Efek Makanan Instan bagi Program Hamil

Posted on
imglan
OBAT CEPAT HAMIL TERBAIK! Lihat ➡

Makanan instan memang sangat prakstis dan mempunyai rasa yang enak (berkuah, gurih, pedas dan hangat). Hanya saja pada makanan instan terdapat kandungan zat-zat aditif yang berbahaya, baik untuk ibu maupun janin pada wanita hamil. Zat aditif ini sebenarnya terdapat juga pada beberapa produk-produk makanan instan yang terdapat di pasaran. Tujuan dari pemberian zat aditif ialah biasanya bertujuan untuk melezatkan makanan, mengawetkan makanan, menguatkan rasa makanan dan memberi warna pada makanan.
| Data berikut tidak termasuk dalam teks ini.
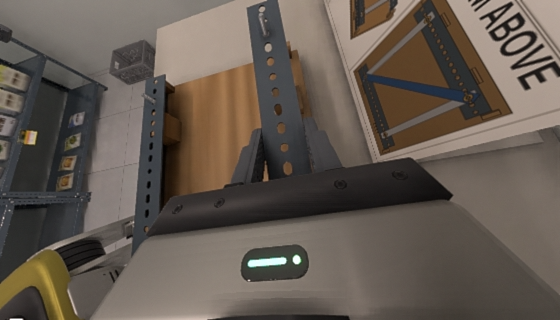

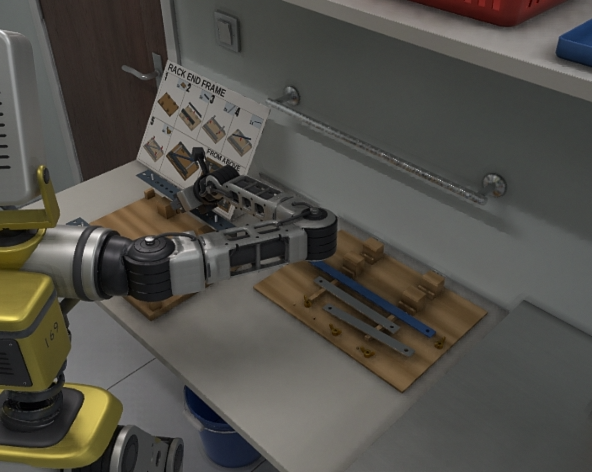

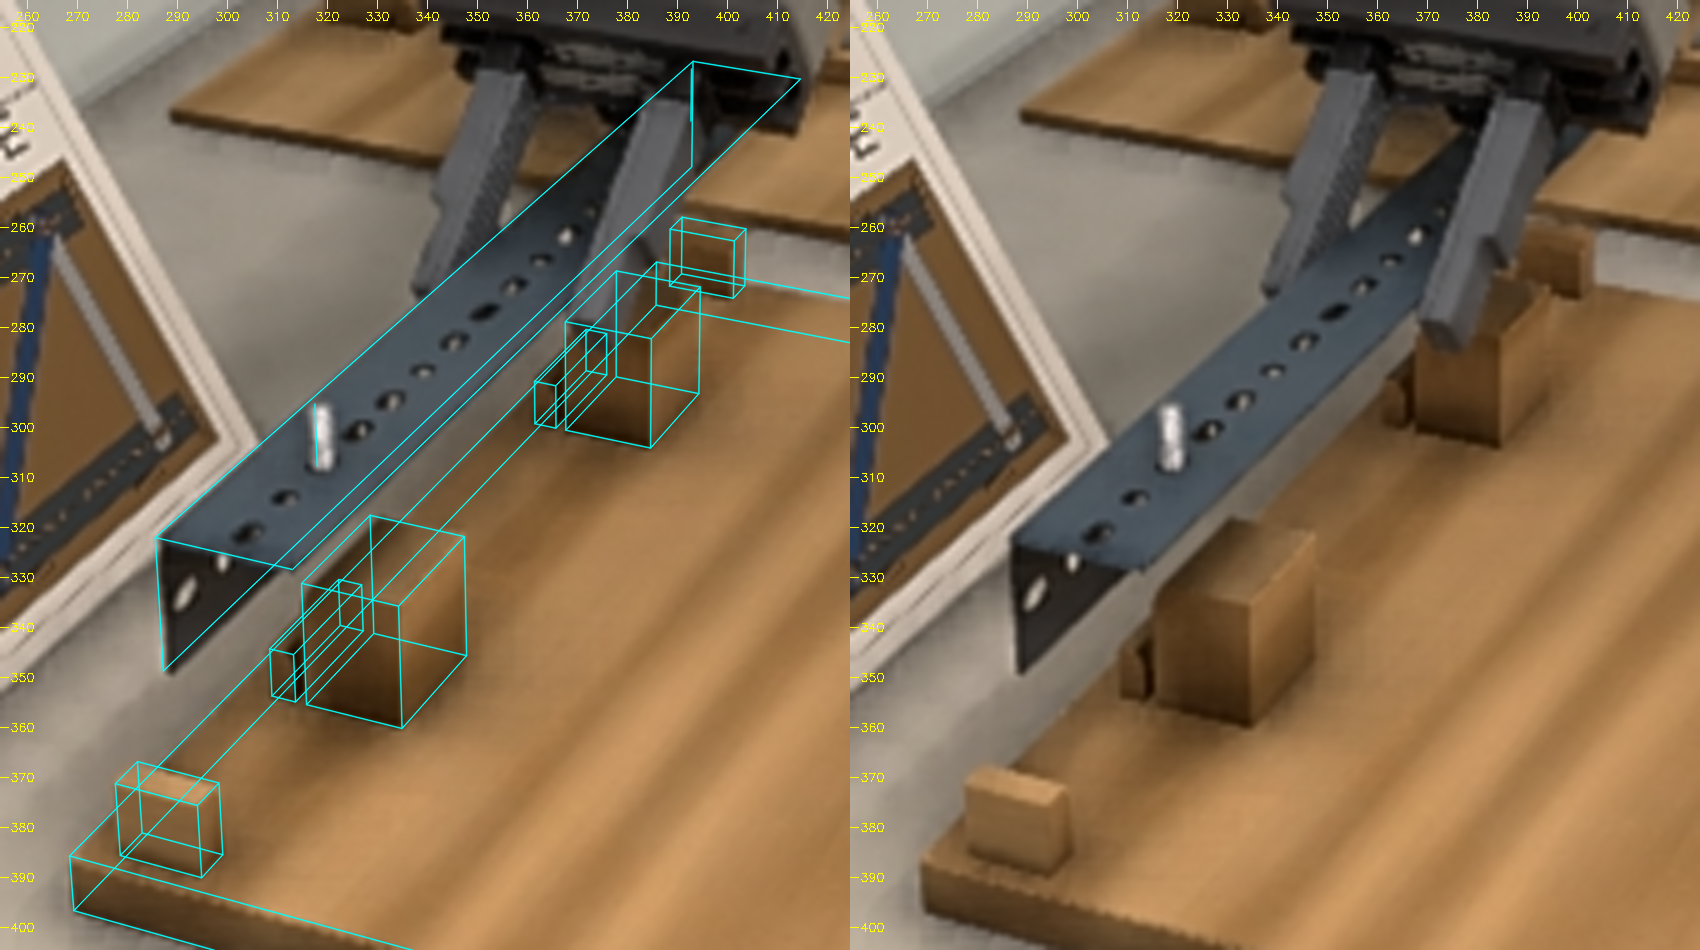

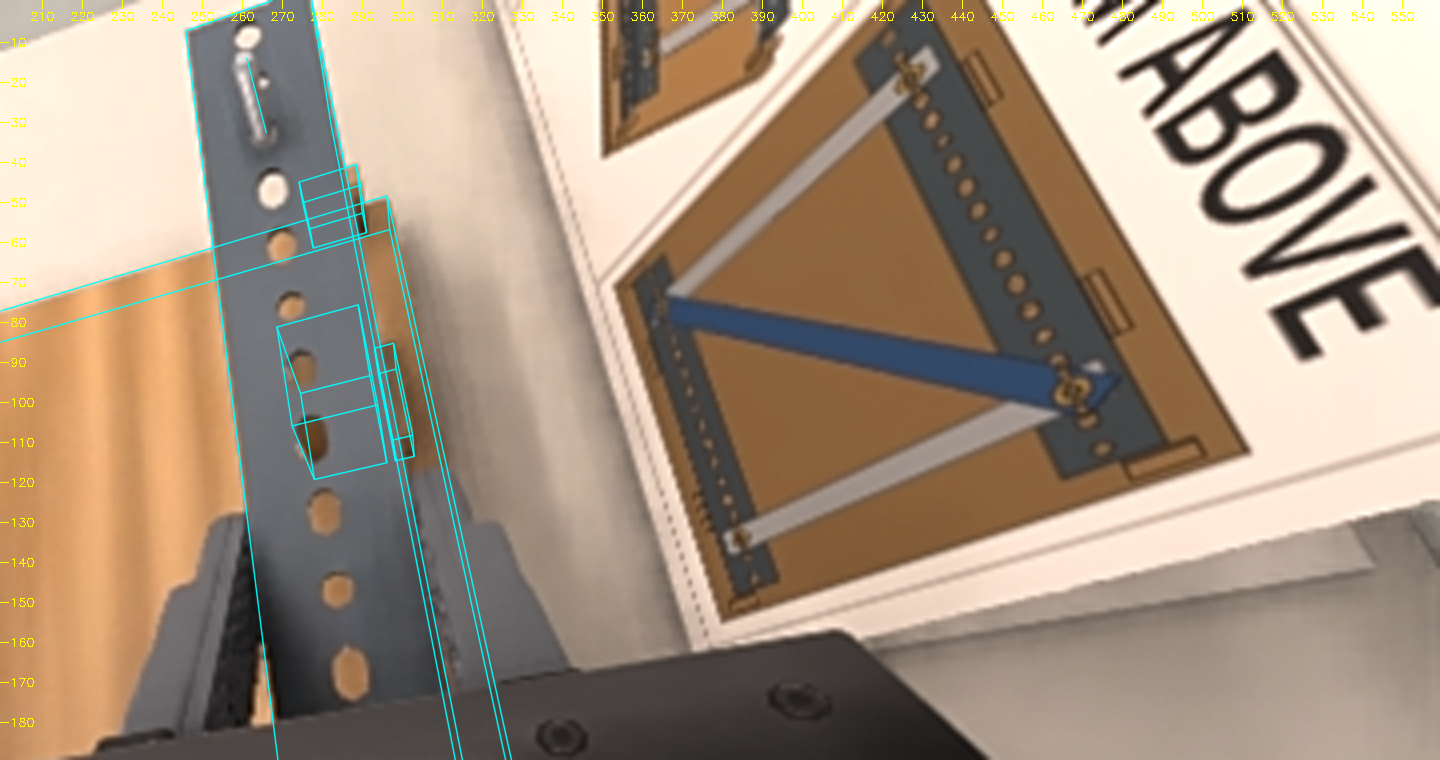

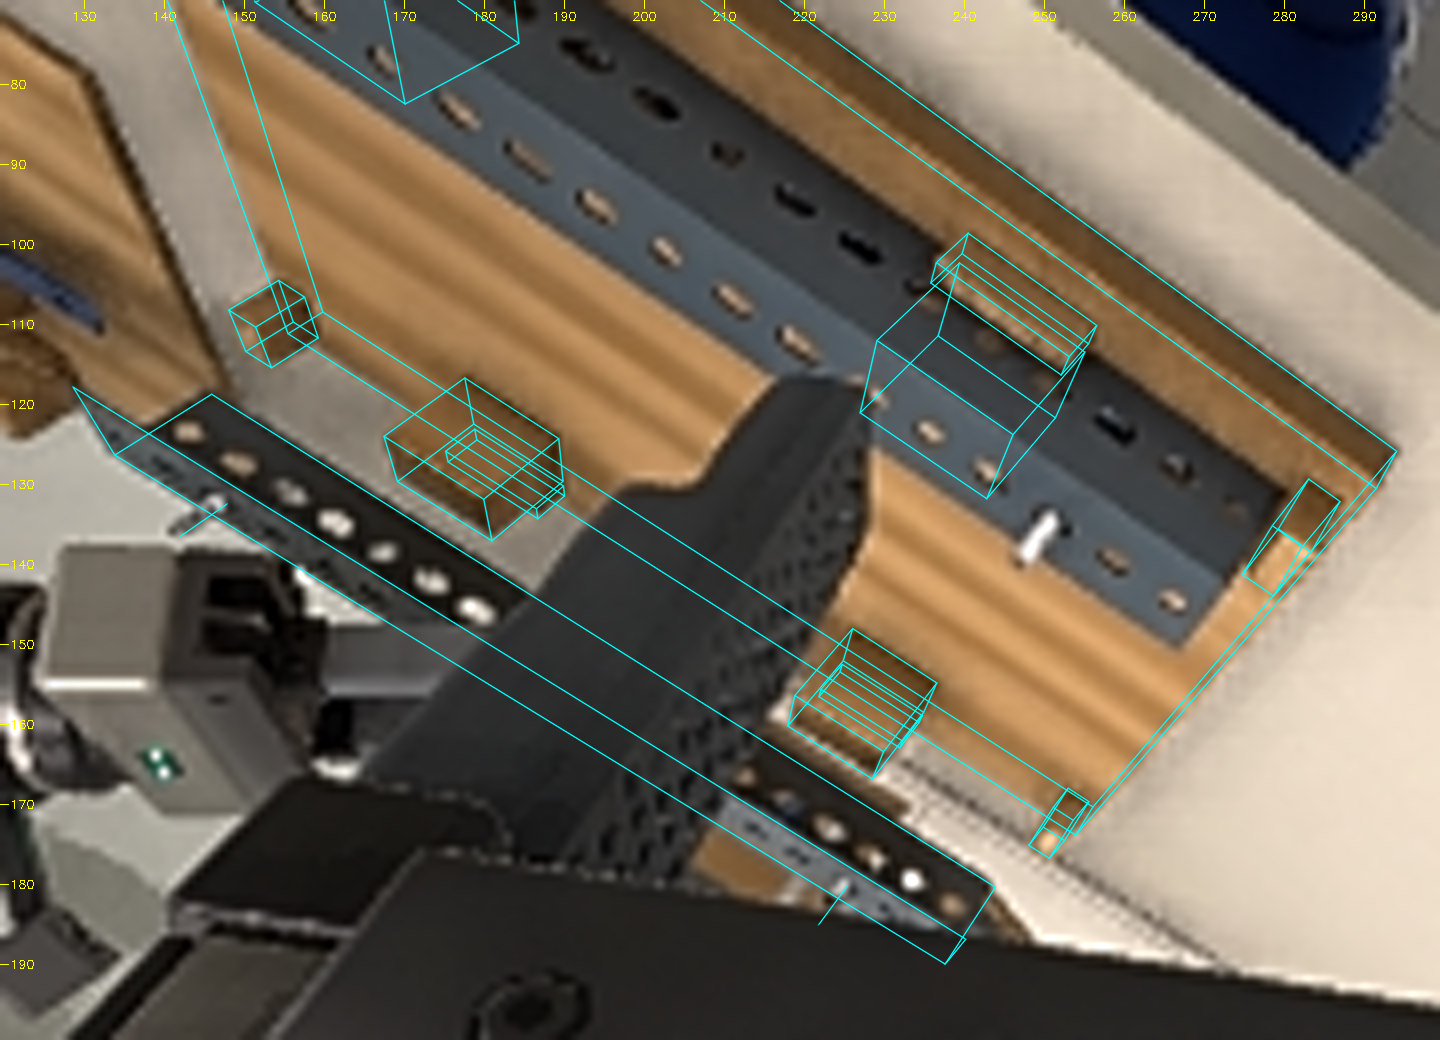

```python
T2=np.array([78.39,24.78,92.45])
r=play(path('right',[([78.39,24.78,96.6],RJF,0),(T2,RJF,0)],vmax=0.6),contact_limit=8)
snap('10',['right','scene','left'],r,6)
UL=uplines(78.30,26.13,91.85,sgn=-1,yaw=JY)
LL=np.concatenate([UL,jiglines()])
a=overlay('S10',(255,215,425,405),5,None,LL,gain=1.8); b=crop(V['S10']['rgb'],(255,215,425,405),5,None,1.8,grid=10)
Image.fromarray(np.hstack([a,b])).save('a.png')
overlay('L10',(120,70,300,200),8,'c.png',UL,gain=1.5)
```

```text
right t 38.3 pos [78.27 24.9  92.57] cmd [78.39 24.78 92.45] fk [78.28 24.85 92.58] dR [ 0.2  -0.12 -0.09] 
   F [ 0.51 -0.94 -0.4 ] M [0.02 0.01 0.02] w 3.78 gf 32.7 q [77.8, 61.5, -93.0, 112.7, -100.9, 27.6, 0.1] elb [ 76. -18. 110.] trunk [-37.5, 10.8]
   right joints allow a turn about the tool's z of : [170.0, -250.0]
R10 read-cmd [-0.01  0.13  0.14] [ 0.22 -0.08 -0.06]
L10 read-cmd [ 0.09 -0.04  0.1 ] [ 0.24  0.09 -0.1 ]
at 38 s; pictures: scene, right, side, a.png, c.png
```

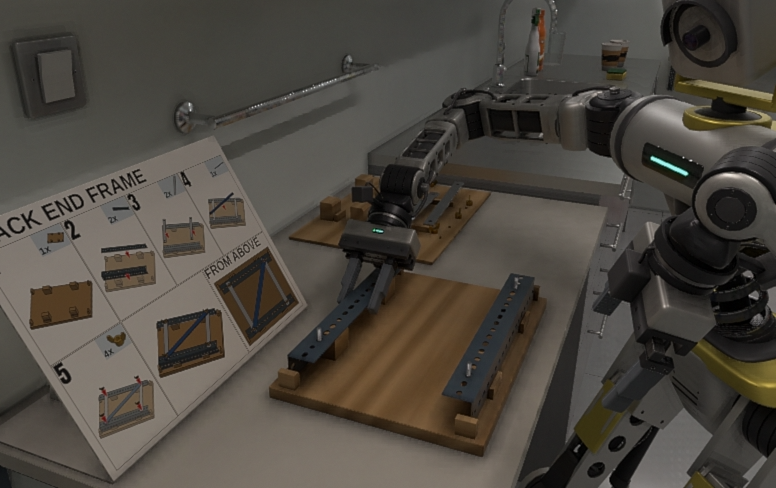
Telah banyak sekali penelitian yang mengungkapkan bahwa zat aditif tersebut dapat berakibat negatif pada jaringan otak. Walaupun penelitian tersebut biasanya baru dilakukan pada hewan percobaan (tikus), tetapi ada baiknya bagi kita manusia untuk menghindari makanan yang mengandung zat aditif. Apalagi bagi seorang ibu hamil ataupun calon ibu hamil yang berada pada fase awal kehamilan (trisemester pertama). Karena pada fase ini janin sedang dalam fase pembentukan organ.

Ini dia 100 Tips Cara Cepat Hamil yang dikaji mendalam. Khusus bagi Anda yang ingin segera memiliki momongan.
Maksimalkan Promil Anda Sekarang! » LIHAT DI SINI «

Konsumsi makanan instan pada wanita yang hamil maupun mereka yang tidak hamil, pada dasarnya tidak berbahaya, namun disarankan agar frekuensinya cukup sesekali saja dalam beberapa hari, dan tidak dijadikan makanan harian apalagi makanan pokok.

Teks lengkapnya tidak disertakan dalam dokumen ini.